CSL slide continues despite 'buy' status
Friday, 10 May, 2002
Investors continued to punish biotech big gun CSL (ASX: CSL) today, despite analysts recommending the stock as a definite buy.
The Melbourne plasma products and drug development company's shares were trading around $37, giving a market capitalisation of $5.9 billion compared to a market cap of more than $8 billion when the stock peaked at $52 in January.
But the shares were up compared to earlier in the week when the stock slumped to $35.45 - its lowest point in a year.
Analysts said the slide was partly a result of general negative sentiment in the health and biotech index.
They said it had probably also been influenced by a softening in the price of intravenous immunoglobulin (IVIG) caused by a drop in demand.
Almost two years ago, CSL predicted it would become one of the world's major producers of IVIG when it bought Swiss plasma manufacturer ZLB for an initial payment of $890 million.

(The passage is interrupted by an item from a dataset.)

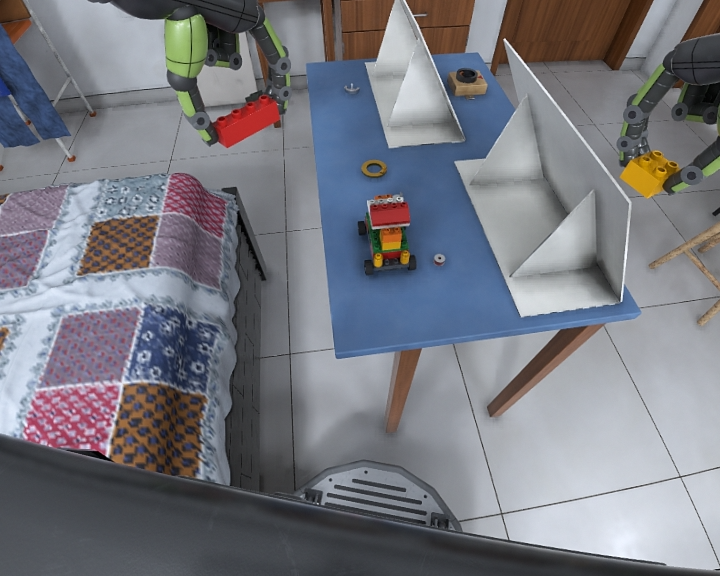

Deutsche Bank analyst Kiara Bechta-Metti said there had been some speculation in the market that the bioplasma side of CSL's business had been affected by IVIG pricing.
"If you didn't like the stock, you'd say that negative pricing pressure and decreased demand are going to see the IVIG market slow," Bechta-Metti said.

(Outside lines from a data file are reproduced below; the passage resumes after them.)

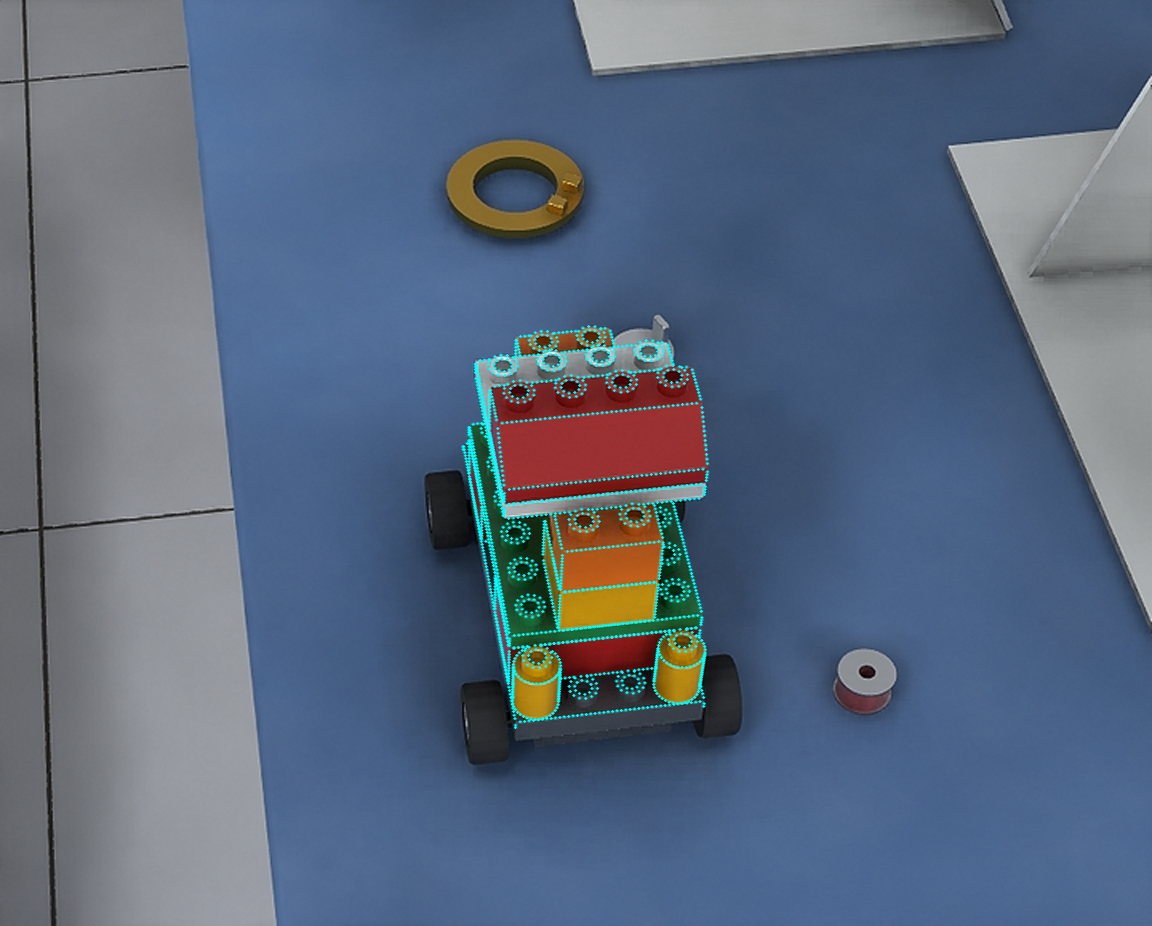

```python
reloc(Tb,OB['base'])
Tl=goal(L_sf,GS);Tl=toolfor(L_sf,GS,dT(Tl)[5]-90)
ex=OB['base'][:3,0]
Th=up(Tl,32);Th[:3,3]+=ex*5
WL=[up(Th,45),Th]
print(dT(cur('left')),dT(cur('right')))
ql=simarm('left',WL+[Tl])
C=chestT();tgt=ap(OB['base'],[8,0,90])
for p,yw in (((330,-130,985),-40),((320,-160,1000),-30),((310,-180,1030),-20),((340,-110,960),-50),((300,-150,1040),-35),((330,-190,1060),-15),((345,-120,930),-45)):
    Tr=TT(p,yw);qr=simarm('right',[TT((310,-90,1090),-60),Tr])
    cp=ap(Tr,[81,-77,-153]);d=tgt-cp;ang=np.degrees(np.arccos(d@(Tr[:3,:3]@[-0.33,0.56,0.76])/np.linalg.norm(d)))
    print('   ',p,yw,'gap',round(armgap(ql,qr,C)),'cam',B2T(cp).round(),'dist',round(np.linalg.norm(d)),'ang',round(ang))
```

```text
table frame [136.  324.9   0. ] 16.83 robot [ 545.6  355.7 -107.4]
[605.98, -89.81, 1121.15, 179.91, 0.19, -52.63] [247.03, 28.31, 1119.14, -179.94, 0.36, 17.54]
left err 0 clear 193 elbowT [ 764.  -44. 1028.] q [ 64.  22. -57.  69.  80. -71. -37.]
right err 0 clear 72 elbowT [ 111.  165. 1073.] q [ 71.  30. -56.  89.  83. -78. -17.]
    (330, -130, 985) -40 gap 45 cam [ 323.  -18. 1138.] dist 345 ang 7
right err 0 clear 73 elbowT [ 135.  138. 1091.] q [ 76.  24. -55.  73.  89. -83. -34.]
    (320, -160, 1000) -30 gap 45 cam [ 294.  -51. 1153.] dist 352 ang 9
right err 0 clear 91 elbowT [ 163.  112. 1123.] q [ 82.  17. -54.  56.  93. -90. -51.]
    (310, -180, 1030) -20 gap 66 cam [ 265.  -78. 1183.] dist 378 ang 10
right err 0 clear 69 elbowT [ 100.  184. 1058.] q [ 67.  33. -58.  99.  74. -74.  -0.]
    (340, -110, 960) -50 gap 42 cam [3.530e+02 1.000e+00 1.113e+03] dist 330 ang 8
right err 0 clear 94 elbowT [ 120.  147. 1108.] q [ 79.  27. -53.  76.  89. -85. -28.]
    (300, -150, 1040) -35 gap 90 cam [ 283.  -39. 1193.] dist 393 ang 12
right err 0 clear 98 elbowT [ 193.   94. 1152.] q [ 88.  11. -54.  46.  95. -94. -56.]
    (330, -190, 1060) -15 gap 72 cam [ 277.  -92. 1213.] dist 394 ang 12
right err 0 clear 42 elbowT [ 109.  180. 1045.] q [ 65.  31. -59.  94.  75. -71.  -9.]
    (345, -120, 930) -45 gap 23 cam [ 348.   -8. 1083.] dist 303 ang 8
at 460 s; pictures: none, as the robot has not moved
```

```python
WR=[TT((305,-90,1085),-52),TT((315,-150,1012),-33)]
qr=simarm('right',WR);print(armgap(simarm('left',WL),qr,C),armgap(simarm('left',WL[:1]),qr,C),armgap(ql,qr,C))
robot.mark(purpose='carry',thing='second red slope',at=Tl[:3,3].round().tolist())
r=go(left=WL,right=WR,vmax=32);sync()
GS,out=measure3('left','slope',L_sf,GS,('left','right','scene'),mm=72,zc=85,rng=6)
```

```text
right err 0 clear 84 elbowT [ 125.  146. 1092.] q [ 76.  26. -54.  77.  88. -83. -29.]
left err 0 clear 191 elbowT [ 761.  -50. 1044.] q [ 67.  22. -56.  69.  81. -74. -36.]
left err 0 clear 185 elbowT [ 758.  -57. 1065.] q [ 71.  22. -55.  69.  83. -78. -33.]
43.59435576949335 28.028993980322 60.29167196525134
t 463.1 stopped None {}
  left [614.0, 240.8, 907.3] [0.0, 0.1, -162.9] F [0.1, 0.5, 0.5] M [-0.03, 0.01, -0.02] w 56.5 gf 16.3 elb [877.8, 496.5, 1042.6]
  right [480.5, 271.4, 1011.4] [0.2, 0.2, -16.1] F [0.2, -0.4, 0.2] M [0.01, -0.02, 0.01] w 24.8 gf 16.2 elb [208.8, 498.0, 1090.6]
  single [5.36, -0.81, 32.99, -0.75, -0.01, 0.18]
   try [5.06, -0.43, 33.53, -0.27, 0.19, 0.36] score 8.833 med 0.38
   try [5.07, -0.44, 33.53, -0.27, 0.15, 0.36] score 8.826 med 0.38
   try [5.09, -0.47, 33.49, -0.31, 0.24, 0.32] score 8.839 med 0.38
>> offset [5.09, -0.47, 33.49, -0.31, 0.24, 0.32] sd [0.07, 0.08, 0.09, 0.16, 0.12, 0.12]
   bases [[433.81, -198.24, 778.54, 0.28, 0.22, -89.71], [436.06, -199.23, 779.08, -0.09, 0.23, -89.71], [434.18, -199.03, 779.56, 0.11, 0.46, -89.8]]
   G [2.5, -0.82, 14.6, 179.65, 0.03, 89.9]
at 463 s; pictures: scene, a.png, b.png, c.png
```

"How we looked at it is if you look over the past year, September 11 had a negative impact on pricing of the product and demand in the product, but we are starting to see that change.
"Only a select number of indications are being treated with the product and there are a significant number of other indications that don't get treated with it because historically there was not enough of it to go around.
"In the long term, if this were an issue to continue, we'd have to say that these new indications would start to take up some of the excess supply."
She said Deutsche Bank didn't believe anything fundamental had changed and had retained its "buy" recommendation on the basis of some "very strong growth opportunities in the stock".
Tolhurst Noall analyst George Semerdjian said CSL had suffered harsh treatment at the hands of investors.
Semerdjian cited two key reasons for investors dropping the stock.
One was CSL's high price earnings ratio and fears it allowed no room in the share price for error, and the other a blow-out in working capital financing relating to its purchase of the Nabi antibody collection business in the United States last year.
Semerdjian agreed that concern had also been triggered by the recent surge in supply of plasma and the impact on the price of the product.
Nonetheless, the analyst also maintained a "buy" recommendation on the stock.
"We're just confident in the future direction of the company, we have a very good understanding of the company's position in the key IVIG market in the US and we are quite confident it will continue to live a solid growth," he said.
"In my opinion it is nothing more than a short term aberration for the company."
Assirt Equities Research analyst Chris Kallos said his organisation also gave CSL a "buy" recommendation, adding his belief that the stock was currently undervalued.
"There's nothing fundamental out there that would cause us to change our view on the stock," Kallos said. "It is a case of negative sentiment washing through the whole sector combined with increased scrutiny of high PE stocks."